Question
Via the Shell Method, what is the volume of the solid of revolution formed by revolving a portion of $y=3-x^2$ about the x-axis bounded by $y=0$ and $y=3$.
Context
The answer from Wolfram Alpha leads me to believe the solution is $V=\frac{48\sqrt{3}\pi}{5}$. While I believe that this problem can be solved via the Washer Method, I am interested in how to do solve this problem via the Shell Method.
Work So Far
Shell method formula for finding volume
The formula for volume via the shell method is $V=2\pi\int_a^{b}[r(x)h(x)]\mathrm dx$, where:
- $V$ represents volume;
- $a$ represents the lower bound;
- $b$ represents the upper bound;
- $r(x)$ represent the distance from the axis of rotation to $x$; and
- $h(x)$ represents the height of the solid at $x$.

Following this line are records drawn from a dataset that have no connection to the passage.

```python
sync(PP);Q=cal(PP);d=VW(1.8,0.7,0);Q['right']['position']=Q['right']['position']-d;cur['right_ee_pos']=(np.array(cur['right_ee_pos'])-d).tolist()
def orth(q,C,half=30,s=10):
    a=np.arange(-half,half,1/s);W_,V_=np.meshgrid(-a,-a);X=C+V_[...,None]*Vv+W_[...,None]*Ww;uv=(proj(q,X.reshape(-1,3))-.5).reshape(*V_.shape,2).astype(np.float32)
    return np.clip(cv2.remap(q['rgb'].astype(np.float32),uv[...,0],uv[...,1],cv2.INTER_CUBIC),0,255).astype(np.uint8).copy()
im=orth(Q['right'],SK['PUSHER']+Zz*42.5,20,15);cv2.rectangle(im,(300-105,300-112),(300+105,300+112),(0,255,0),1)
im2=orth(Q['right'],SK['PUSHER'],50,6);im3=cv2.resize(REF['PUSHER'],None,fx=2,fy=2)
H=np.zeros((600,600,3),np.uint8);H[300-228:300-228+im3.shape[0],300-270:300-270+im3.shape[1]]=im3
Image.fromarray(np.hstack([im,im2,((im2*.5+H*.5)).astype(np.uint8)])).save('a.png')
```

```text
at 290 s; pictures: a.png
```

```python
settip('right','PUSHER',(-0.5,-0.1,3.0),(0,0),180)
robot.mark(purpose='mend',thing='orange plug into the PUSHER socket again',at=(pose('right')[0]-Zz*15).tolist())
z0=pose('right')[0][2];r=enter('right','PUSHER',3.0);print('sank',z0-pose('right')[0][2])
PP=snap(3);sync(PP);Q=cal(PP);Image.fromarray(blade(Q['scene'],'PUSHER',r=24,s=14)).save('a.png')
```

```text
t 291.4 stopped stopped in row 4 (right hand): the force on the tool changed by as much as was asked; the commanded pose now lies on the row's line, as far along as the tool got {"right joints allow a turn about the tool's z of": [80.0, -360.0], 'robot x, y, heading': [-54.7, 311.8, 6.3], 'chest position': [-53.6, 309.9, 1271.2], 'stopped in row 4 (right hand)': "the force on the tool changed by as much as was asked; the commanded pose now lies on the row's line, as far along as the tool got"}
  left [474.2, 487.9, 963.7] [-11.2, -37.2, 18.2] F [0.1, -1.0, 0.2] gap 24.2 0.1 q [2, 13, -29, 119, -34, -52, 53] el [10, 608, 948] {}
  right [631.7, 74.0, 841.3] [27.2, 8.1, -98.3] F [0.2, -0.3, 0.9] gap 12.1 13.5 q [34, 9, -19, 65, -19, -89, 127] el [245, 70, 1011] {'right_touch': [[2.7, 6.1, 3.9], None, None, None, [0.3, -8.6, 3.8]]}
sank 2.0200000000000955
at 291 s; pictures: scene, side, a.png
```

Given that the revolution occurs around the x-axis, I know I need to set the given equation from terms of $x$ into terms of $y$: $V=2\pi\int_a^{b}[r(y)h(y)]\mathrm dy$. When I rewrite the formula to account for this problem, I end up with $V=2\pi\int_0^{3}[y*\sqrt{3-y}]\mathrm dy$.
Use of u-substitution
Via u-substitution, I would set $u=3-y$ and determine two things: $du=-dy$ and $y=3-u$. Rewriting the volume formula with this information reveals:
$$V=2\pi\int_0^{3}[(u-3)*\sqrt{u}]\mathrm du$$
This simplifies to:
$$V=2\pi\int_0^{3}[u^\frac{3}{2}-3u^\frac{1}{2}]\mathrm du$$
Which further simplifies to:
$$V=2\pi*[\frac{2u^\frac{5}{2}}{5}-2u^\frac{3}{2}]\Big|_0^3$$
When I plug $3-y$ for $u$, the formula reaches it final form:
$$V=2\pi*[\frac{2(3-y)^\frac{5}{2}}{5}-2(3-y)^\frac{3}{2}]\Big|_0^3$$
At this point, I'm getting a volume that is nowhere close to $V=\frac{48\sqrt{3}\pi}{5}$. Any help would be much appreciated!
Appendix
This is my first time encountering an equation where $x=\pm\sqrt(3-y)$ with these types of volume problems. For now, I'm blindly ignoring the negative and am not sure if that's a good idea.
Best Answer
There are of course several easier ways to solve this question, but I'll stick to your shell method. You have close to the right answer, but I found two mistakes.
When you change variables from $y$ to $u$, you need to change your bounds (so you would have the integral from 3 to 0, rather than from 0 to 3).
Your height function is only half of what it should be. This is because you ignored the negative square root; you are only counting the height (width in this problem) from the y-axis to the right, rather than from the left side of the rotated surface (the negative square root) to the right.
After those changes, I got the same answer $\dfrac{48\sqrt{3}\pi}{5}$.